Étienne n’en revenait pas. Il ne restait plus que lui et Roch, qu’il connaissait à peine. Il leur fallut plusieurs jours pour retisser ces liens familiaux, indispensables, mais fragiles, parce que si longtemps négligés.

Une semaine plus tard, Étienne demanda à son frère :

— Roch, j’ai une faveur à te demander.

— N’importe quoi, mon frère. Tu peux compter sur moi.

— J’aimerais que tu m’accompagnes à Paris pour régler certaines affaires.

— Quel genre d’affaires, Étienne?

— Je voudrais que tu deviennes mon procurateur, c’est-à-dire le responsable de mes biens . Tu es ma seule famille ici et j’ai confiance en toi. J’aimerais que tu prennes soin de mes affaires lorsque je serai parti.

Un peu décontenancé, Roch répondit :

— Tu comptes encore partir, Étienne? Pourquoi ne pas rester ici avec moi?

— Je dois m’en aller, Roch. Mon travail est là-bas. J’y ai une femme et deux enfants. Je ne peux pas rester.

L’air abattu, Roch reprit simplement :

— Tu veux que je m’occupe de tes affaires?

— Oui, Roch. Je te dédommagerai pour ce service, tu peux en être assuré.

Les deux frères profitèrent de l’hiver pour mieux se connaître. Étienne se renseigna sur tout ce qui se passait dans son pays natal et plus il en apprenait, plus il était convaincu que sa place était désormais auprès de son peuple d’adoption en Huronie. Au cœur d’une réforme catholique, les évêques français faisaient tout pour préparer leurs ouailles à affronter l’avenir. Étienne n’en pouvait plus de ces débats sur les sacrements et la messe.
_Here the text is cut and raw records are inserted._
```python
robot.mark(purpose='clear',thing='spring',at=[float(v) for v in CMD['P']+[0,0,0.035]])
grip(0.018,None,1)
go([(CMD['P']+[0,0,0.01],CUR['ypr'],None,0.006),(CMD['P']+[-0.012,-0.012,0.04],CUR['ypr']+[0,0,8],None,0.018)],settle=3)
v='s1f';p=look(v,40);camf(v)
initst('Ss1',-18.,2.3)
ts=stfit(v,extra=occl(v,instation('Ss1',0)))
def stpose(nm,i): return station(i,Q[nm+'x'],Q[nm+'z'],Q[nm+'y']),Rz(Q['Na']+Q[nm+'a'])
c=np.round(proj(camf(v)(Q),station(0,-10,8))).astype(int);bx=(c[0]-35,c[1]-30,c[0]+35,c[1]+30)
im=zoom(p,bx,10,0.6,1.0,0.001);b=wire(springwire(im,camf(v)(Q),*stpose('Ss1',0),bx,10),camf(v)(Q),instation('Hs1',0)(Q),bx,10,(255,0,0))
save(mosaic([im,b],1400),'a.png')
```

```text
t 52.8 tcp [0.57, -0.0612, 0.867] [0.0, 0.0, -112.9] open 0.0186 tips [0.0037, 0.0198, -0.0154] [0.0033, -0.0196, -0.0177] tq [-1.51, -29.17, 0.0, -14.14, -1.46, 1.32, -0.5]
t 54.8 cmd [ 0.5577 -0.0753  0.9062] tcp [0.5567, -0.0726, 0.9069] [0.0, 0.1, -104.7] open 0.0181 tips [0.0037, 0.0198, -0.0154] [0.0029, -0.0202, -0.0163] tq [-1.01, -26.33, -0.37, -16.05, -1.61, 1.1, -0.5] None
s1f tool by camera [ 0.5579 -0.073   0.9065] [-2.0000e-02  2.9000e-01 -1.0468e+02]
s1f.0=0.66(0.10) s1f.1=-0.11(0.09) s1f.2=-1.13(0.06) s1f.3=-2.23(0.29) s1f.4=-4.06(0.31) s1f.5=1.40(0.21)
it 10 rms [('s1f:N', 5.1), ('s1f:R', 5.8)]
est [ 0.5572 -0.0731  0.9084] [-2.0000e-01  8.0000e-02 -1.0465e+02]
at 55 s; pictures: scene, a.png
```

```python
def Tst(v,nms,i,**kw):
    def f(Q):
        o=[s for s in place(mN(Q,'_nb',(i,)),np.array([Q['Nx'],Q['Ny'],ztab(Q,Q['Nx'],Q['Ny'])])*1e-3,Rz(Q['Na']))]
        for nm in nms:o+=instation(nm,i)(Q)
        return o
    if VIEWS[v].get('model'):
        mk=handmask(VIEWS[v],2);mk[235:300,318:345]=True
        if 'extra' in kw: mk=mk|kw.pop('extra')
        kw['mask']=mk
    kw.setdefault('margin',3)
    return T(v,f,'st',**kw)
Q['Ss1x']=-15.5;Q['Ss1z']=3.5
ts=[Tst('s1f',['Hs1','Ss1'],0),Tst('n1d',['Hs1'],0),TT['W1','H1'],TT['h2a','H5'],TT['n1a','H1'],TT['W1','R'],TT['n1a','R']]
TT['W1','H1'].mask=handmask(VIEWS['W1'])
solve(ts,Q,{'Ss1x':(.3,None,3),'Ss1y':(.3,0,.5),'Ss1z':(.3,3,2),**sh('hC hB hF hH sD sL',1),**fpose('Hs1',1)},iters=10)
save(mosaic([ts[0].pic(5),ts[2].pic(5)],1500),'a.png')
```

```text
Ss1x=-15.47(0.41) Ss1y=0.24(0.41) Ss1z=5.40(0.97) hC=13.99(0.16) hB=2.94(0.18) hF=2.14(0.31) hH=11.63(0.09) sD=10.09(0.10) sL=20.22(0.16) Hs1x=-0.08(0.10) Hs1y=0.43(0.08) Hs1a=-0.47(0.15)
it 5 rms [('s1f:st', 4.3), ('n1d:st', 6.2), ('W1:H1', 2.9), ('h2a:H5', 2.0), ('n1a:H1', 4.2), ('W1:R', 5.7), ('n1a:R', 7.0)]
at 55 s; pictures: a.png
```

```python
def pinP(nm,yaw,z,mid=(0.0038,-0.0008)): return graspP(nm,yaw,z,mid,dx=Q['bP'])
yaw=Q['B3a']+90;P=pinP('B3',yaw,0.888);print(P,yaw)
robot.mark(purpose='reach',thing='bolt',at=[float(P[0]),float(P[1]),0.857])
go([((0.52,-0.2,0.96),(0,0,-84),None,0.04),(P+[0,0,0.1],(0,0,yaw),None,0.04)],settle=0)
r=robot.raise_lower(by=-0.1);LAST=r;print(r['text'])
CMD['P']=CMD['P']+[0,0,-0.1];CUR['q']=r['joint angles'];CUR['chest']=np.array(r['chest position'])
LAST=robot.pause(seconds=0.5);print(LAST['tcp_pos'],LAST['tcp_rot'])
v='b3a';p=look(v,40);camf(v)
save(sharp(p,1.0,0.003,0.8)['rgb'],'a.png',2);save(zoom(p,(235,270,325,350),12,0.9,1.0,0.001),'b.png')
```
Au printemps suivant, soit le 10 mars 1623, Étienne et Roch signèrent à Paris, devant témoins et les notaires Dupuys et Cothreau, le contrat faisant de Roch le procurateur de tous les biens et gages présents et à venir de son frère Étienne.

À peine un mois plus tard, Étienne reprit la route pour la Nouvelle-France où ses amis et sa famille huronne l’attendaient. En son for intérieur, il était convaincu qu’il ne reverrait plus sa France natale.